On Thursday I dropped M_____ off at the airport to go home with her mother who had been over for a few days. Her mother’s visit was not entirely successful. On her first full day here we held a barbecue and though M____ had invited her Czech friends a month in advance for her mother to have someone to talk to, they let her down. I had had little time to myself and was finding it difficult to be around people - I find that I am much more gregarious in Prague than on home turf - and on a trip to London I was positively reticent, broody and irritable, in part from the food I had eaten, two packs of sandwiches there and oats in the morning, in part from being among people all day, and in part from the crowds and the rush of it all. Besides, after a few weeks of practically not drinking at all, and months of drinking very little, I got wasted on vodka and that set me back for a few days of her short visit!
Since Thursday evening, then, I have been writing, reading, doing some exercise, cooking, and doing everything I would rather spend all my time doing. No doubt people will expect that after these few days, I will be satisfied for a while, but it’s making me think seriously about my life and whether it is natural for me at all to be in such a relationship with M____ as I purport to be. It is so natural for me to be on my own, and so unnatural to be with people.

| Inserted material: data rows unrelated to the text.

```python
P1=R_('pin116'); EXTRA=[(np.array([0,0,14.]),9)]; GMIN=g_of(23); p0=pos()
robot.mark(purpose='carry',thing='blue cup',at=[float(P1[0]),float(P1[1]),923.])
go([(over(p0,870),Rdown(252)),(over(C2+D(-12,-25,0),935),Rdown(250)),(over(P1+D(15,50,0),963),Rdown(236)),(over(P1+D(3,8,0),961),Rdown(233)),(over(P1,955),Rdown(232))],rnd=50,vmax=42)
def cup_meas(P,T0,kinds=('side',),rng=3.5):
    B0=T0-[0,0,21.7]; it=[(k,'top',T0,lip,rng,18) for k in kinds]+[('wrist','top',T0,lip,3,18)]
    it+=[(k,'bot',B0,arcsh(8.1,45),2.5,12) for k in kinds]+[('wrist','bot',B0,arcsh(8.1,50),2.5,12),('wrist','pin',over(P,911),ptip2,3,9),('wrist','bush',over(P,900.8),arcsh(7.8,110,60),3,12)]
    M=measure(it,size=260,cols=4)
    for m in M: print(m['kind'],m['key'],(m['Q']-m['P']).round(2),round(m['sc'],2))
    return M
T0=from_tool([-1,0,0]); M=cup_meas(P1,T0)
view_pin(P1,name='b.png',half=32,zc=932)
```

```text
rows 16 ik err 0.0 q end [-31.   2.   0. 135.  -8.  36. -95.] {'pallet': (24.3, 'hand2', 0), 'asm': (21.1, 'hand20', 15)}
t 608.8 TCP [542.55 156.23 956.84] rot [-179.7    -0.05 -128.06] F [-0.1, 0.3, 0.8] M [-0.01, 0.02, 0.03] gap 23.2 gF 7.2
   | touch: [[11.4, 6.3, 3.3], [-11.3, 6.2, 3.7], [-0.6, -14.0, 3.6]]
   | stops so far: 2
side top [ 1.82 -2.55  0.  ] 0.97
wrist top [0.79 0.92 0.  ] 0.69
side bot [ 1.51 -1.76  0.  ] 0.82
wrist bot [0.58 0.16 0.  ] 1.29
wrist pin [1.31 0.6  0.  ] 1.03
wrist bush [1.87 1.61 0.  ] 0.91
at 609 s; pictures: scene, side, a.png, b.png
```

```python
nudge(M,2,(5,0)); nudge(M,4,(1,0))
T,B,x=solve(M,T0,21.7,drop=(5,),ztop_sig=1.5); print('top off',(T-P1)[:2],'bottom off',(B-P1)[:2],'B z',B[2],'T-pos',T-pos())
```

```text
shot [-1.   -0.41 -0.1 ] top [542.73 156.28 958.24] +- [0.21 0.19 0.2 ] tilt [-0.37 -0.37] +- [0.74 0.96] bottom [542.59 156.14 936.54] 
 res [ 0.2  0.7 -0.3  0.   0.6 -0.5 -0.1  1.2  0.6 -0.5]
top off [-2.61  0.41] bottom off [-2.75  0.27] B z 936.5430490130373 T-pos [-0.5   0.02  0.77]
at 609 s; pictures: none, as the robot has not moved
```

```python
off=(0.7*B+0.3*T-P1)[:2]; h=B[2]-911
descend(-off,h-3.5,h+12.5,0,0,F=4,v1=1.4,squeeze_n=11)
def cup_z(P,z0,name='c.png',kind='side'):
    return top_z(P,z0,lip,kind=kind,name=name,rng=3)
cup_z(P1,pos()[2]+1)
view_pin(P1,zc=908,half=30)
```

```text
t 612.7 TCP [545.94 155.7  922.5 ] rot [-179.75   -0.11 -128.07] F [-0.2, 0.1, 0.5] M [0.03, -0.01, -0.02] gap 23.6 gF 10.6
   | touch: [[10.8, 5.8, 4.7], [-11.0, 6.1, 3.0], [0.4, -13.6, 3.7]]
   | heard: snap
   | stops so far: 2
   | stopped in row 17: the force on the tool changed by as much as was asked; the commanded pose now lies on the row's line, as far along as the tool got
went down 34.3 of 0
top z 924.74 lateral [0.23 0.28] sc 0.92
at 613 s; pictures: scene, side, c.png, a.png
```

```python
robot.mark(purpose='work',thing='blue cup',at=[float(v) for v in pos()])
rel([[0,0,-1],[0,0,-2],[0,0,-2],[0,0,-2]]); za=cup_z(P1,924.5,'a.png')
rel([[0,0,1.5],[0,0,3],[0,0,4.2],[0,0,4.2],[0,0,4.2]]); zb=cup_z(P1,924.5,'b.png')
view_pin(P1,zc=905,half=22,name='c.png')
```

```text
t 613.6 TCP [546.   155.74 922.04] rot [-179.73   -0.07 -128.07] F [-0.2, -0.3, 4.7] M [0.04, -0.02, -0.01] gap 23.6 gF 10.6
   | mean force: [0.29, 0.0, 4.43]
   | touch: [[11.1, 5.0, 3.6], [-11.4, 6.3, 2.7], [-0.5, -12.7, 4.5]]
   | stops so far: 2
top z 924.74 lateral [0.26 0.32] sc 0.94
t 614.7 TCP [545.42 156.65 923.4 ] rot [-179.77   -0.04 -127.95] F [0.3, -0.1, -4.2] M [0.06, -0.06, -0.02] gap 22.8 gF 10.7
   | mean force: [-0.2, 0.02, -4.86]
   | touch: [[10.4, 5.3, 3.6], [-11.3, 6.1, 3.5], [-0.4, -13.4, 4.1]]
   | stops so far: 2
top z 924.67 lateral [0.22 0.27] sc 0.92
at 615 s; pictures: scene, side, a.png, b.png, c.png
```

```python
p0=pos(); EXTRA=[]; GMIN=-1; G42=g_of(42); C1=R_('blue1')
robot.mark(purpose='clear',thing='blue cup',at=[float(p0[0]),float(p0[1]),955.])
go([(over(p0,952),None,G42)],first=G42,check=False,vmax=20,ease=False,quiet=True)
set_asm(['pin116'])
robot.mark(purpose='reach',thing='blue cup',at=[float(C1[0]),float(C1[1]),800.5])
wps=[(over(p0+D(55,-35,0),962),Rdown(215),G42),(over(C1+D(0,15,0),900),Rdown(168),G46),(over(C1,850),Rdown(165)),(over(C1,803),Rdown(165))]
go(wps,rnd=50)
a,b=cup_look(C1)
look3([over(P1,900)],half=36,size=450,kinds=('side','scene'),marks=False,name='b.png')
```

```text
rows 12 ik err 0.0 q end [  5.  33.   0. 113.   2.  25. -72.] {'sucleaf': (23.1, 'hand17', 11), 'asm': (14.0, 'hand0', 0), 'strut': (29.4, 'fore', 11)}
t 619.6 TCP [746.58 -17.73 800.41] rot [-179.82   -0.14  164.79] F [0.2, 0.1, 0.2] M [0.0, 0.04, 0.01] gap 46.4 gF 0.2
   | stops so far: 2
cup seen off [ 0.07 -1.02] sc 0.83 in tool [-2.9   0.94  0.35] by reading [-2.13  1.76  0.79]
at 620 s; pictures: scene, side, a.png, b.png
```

Since living on our own I have been forced to cook more often and have been able to experiment and try a few more things out. Before, even when I tried to buy things for certain recipes, I would go on a big shop, get more or less everything I need (there are always one or two things that are not stocked) and then Mum would offer to cook and I would accept in order to have more time for writing and the like. Then I would make one big meal from one of the recipes and make enoughy for several days, and so then I would not attempt a further recipe and most often everything would go off, riling my parents.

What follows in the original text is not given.